I love makeup. When I was a kid, I spent every Friday night at my grandmother's house, and I have no idea whose plan that was. Did my mother foist me off and my grandmother was all, "$@&#" or did she want me there? Who knows?

Anyway she had to do little to amuse me, because she had this vanity in her room that was filled was cosmetics, most of which were not even hers. They belonged to various daughters and daughters-in-law who had lived there. All she needed was her Revlon Real Red and her Emeraude and she was set to go.

But oh, I spent hours in that room, putting ginger-colored lip gloss on, and green eye shadow, and coral blush, till I looked like Jon-Benet Ramsey. Then I'd parade into the living room and she'd always tell me I looked beautiful, which I'm sure I did not because green and ginger and coral are not my colors.
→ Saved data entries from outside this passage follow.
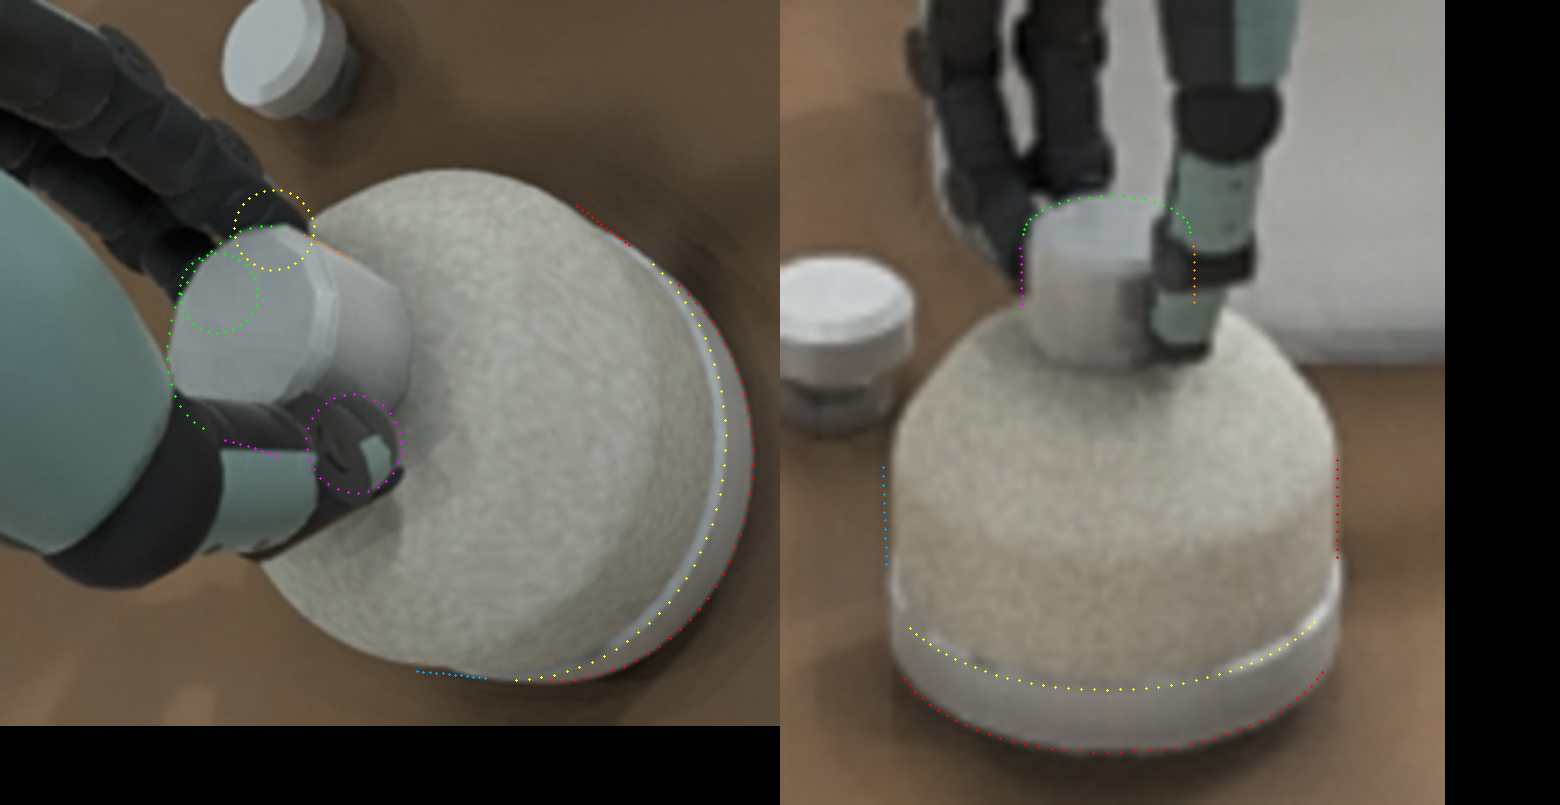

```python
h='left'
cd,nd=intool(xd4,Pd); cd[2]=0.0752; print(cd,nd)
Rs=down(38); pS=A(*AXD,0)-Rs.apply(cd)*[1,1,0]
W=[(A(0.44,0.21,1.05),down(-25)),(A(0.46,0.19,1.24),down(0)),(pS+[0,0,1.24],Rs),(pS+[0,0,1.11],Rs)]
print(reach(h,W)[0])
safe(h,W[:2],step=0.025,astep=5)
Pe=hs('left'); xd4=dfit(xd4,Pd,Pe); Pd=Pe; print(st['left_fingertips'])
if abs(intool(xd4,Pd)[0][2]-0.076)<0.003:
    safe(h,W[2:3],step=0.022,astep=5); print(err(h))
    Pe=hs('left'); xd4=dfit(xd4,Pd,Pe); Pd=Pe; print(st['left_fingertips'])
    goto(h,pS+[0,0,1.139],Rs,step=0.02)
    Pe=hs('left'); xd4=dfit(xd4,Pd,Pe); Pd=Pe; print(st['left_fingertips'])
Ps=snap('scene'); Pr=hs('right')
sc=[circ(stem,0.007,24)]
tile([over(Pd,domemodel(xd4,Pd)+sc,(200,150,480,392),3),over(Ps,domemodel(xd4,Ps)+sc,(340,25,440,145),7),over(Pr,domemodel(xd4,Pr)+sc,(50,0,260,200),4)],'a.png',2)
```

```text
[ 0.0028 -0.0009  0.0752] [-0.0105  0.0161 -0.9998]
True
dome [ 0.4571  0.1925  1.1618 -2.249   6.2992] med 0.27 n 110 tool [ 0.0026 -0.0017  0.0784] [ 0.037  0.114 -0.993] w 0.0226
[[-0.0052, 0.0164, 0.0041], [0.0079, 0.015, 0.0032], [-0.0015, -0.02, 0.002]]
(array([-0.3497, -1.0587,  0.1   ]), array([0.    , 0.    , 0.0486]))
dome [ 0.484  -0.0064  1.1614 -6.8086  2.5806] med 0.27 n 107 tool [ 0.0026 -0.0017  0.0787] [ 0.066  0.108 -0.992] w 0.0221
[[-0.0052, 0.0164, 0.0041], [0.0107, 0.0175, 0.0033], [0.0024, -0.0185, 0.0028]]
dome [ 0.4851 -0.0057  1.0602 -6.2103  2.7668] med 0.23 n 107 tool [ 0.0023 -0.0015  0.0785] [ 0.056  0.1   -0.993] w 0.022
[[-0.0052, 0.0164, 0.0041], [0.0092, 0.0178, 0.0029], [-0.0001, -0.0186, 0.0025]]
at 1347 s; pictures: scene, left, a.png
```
She was good at the flattery, Gramma was.

So that is why I get so thrilled every September when Allure magazine's Best of Beauty comes out. For months, their beauty editors (and why isn't that my job?) sample every product out there, then narrow it down and tell you what's the best lipstick this year, and what's the best eye shadow, and so on.

I devour that issue like it has the secret to happiness. Because it does.

Roc 
Can you smell what the Roc is dewrinkling?
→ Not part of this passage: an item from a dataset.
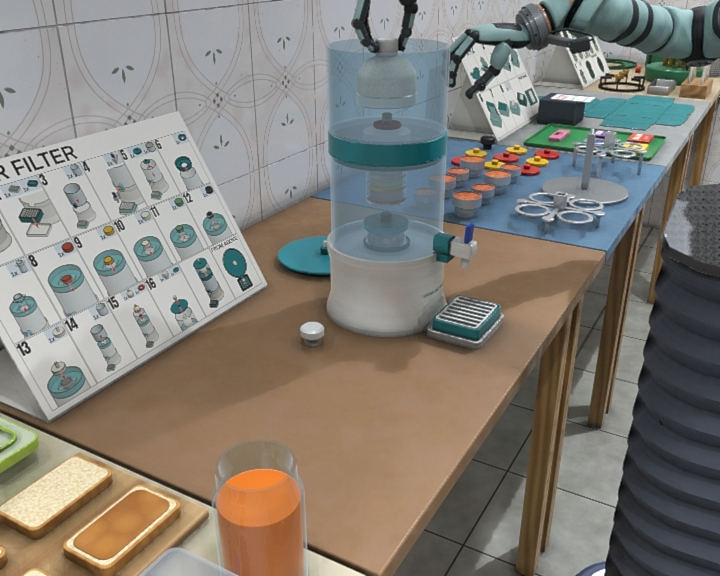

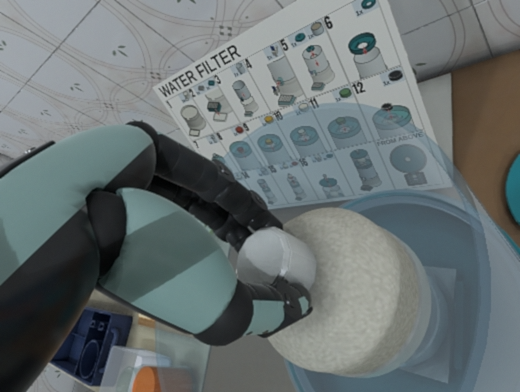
This year, they tell me that Roc night cream will de-age me until I look like a fetus. There is actually an outline of my body crashing through my living room to get to the store to purchase this product. I have used it for a month and as you can see from my old-lady photo at the top, it has not worked yet.

But I am KEEPING THE FAITH! They say it takes awhile. If you start seeing my photo on this blog and you wonder, "Who is that adolecent claiming to be June?" you will know the Roc has done its miracle.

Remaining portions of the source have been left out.